Methodology of the Study
Data Collection
- The Canadian Community Health Survey is a cross-sectional survey representing a significant portion of the Canadian population aged 12+.
- A Rapid Response module on prescription medication use was conducted from January to June 2016, boasting an 85.3% response rate.
- Key exclusions were made for respondents from provinces opting out of food security questions, and those aged 12-17, resulting in a focus on adults aged 18 and over with prescription histories.
Measurements
- Cost-related Nonadherence: Defined via survey questions related to not filling or collecting prescriptions or reducing dosages due to cost constraints. Respondents affirming any of these concerns were categorized as nonadherents.
- Exposure Metric: Food insecurity measured through 18 questions assessing access to food in the past year, classifying respondents as food secure, marginally, moderately, or severely food insecure.
- The study adjusted for various confounders including income, insurance type, age, housing, and number of medications prescribed.
Statistical Analysis
- Utilized weighted Poisson regressions to analyze cost-related nonadherence and self-reported health outcomes.
- Focused on the influence of drug insurance status on the relationship between food insecurity and nonadherence.
Results of the Study
- The analysis comprised 11,172 adults, with 930 (8.3%) of participants reporting cost-related nonadherence.

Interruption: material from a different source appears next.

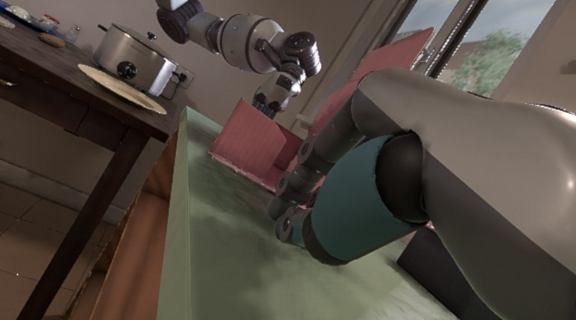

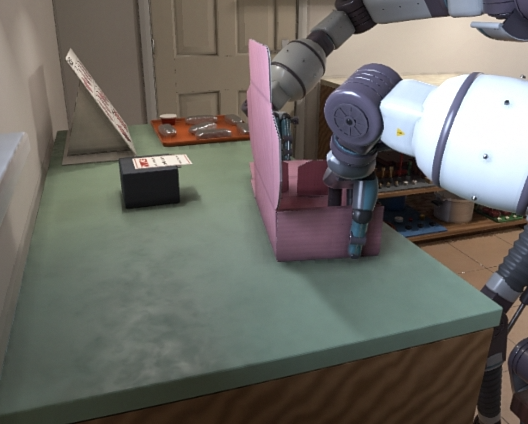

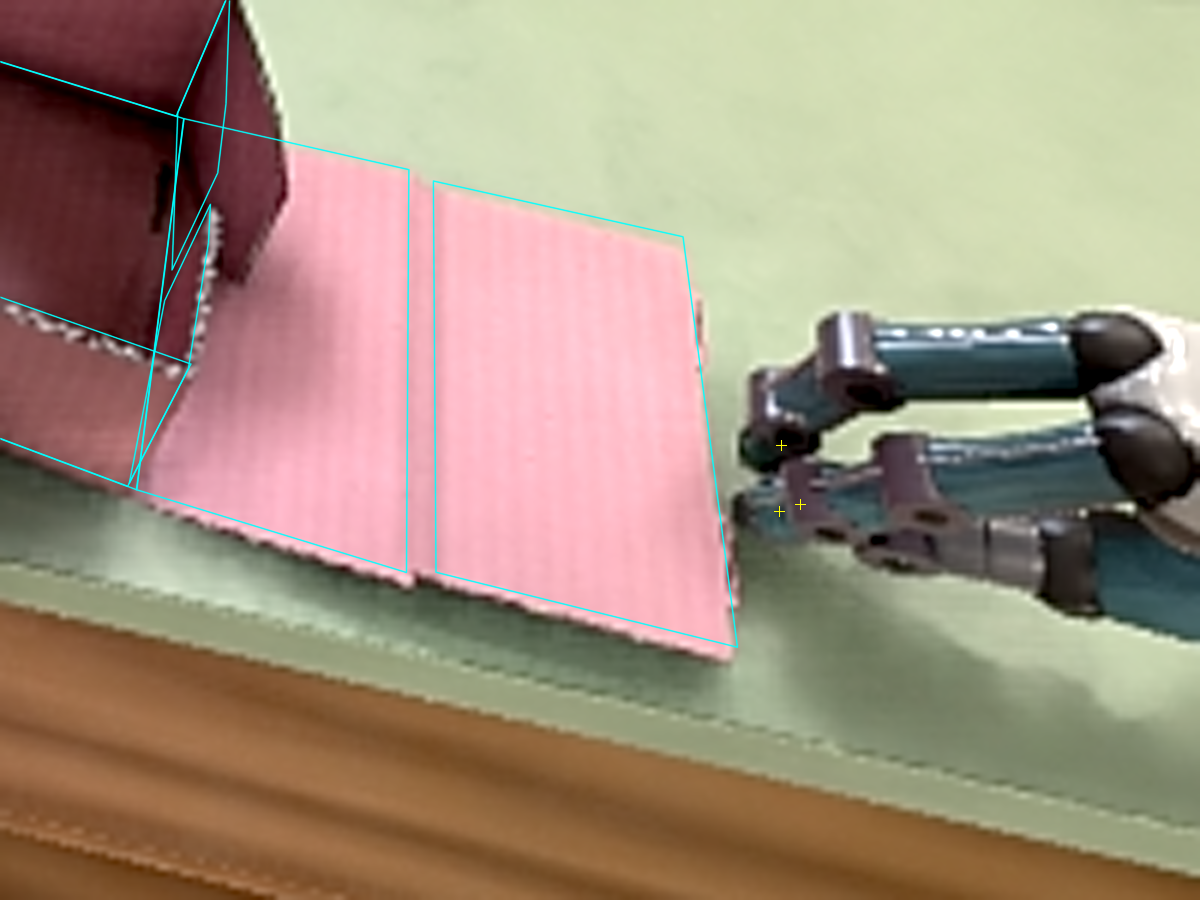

- Notably, 10.5% of adherents faced food insecurity versus 47.9% of nonadherents. This shows a marked increase in cost-related nonadherence with higher levels of food insecurity:
- Food secure: 4.9%
- Marginally food insecure: 13.2%
- Moderately food insecure: 29.4%
- Severely food insecure: 47.1%
Half of the nonadherents reported an inability to afford medications for chronic conditions, with approximately 42.7% feeling their health had worsened because of this nonadherence.
Adjusted Prevalence Ratios
Prevalence ratios highlight the correlation between severity of food insecurity and medication nonadherence. The following ratios were established:
- Marginally food insecure: 1.82 times higher
- Moderately food insecure: 3.83 times higher
- Severely food insecure: 5.05 times higher
Gender and Demographic Characteristics
Non-adherents were more likely to be female, younger, renters, and from lower-income households compared to adherents.
Limitations of the Study
- The cross-sectional nature of the survey does not allow for establishing causality.
- Potential response biases from self-reporting could lead to underestimation of the prevalence of issues like cost-related nonadherence and food insecurity.
- The study results do not include data from certain provinces and territories impacting generalizability.
Conclusions and Implications
The study concludes that there is a strong positive correlation between food insecurity and cost-related medication nonadherence among Canadian adults. The results suggest a need for policy interventions that enhance disposable income and reduce drug costs:
- Universal Prescription Coverage: The call for a national pharmacare program could address medication access issues.
- Flexible Insurance Structures: Based on severity of need, policies should consider greater cost-reduction strategies for those experiencing serious food insecurity.
Future Research Directions
Further research is warranted to explore how different types of medications affect cost-related adherence among food insecure populations, and studies examining the influence of policies that enhance access to food and medication concurrently.
References
Includes references to various studies analyzing food insecurity, healthcare impacts, and social policies relevant to the findings and discussions of the current study.